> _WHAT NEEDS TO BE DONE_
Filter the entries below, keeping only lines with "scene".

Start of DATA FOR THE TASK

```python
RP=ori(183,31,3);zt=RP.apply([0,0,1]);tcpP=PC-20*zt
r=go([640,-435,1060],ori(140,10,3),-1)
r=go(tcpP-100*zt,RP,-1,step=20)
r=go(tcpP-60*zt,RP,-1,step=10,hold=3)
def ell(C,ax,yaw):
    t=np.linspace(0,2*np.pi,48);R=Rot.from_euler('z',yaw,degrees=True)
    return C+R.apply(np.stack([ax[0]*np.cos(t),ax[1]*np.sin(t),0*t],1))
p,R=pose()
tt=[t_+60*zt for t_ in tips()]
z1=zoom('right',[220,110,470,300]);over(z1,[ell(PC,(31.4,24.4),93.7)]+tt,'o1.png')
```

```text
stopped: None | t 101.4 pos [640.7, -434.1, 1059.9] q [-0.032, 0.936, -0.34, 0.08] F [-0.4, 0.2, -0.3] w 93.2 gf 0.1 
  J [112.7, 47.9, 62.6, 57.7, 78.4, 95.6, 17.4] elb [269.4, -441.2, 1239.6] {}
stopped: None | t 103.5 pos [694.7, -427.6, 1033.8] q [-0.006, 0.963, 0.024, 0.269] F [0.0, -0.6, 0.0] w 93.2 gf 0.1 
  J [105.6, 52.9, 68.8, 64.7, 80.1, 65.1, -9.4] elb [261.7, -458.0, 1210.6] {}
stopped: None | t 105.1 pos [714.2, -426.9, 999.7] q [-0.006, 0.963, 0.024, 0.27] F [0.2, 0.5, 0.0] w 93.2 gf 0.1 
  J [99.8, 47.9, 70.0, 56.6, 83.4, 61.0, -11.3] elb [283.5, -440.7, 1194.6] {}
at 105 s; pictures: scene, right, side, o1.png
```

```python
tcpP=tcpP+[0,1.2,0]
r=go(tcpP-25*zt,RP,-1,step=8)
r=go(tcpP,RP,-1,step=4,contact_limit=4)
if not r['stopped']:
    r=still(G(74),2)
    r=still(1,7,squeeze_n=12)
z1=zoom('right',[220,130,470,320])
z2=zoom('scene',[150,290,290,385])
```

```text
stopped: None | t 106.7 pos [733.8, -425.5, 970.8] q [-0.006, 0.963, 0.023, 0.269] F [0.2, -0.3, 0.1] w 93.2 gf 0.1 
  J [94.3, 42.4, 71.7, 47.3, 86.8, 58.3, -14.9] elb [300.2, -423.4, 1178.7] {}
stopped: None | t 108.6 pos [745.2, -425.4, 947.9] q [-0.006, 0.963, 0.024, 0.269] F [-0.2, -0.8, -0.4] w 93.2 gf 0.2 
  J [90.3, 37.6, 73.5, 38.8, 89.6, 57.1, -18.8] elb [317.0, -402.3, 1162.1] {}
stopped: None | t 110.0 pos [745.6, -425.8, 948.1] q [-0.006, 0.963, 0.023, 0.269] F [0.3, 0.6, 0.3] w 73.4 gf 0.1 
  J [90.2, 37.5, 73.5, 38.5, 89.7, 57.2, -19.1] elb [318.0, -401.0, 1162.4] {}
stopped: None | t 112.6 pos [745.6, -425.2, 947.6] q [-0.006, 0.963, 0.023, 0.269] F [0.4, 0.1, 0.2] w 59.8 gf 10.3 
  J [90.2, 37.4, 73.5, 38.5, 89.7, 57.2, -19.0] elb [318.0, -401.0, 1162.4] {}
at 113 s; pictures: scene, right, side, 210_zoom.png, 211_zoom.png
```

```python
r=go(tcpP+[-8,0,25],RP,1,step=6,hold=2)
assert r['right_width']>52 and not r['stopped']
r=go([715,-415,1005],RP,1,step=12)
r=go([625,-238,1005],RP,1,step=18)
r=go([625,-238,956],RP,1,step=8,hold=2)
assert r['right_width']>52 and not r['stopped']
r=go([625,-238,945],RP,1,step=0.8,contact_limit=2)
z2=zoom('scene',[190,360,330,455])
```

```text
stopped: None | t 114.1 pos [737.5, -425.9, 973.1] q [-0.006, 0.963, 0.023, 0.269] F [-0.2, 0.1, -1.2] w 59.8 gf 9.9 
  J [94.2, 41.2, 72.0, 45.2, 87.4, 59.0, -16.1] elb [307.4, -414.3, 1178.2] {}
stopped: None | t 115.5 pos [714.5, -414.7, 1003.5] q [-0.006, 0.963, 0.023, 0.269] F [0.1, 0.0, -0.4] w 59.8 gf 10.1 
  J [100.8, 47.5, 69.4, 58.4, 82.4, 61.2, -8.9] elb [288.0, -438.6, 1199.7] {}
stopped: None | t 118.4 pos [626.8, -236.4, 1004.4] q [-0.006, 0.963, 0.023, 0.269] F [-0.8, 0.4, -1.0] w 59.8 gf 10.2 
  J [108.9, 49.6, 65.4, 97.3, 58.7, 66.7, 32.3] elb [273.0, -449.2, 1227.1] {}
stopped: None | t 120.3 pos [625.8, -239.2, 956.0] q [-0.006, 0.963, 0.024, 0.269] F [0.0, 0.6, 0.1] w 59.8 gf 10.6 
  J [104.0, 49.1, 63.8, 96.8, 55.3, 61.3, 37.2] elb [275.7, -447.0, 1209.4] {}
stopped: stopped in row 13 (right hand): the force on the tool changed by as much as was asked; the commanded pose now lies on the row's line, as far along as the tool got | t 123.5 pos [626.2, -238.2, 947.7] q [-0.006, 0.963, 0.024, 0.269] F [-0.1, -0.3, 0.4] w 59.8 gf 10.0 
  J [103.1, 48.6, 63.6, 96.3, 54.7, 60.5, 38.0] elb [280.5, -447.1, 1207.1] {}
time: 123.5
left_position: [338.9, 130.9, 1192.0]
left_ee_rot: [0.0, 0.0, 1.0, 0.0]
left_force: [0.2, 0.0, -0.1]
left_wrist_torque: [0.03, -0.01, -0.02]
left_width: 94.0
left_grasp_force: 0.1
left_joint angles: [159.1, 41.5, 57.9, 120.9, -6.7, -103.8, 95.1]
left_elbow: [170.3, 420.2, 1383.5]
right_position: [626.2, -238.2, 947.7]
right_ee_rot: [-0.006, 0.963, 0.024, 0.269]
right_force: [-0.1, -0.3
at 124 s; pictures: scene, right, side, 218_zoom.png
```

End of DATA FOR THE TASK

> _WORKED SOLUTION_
at 105 s; pictures: scene, right, side, o1.png
z2=zoom('scene',[150,290,290,385])
at 113 s; pictures: scene, right, side, 210_zoom.png, 211_zoom.png
z2=zoom('scene',[190,360,330,455])
at 124 s; pictures: scene, right, side, 218_zoom.png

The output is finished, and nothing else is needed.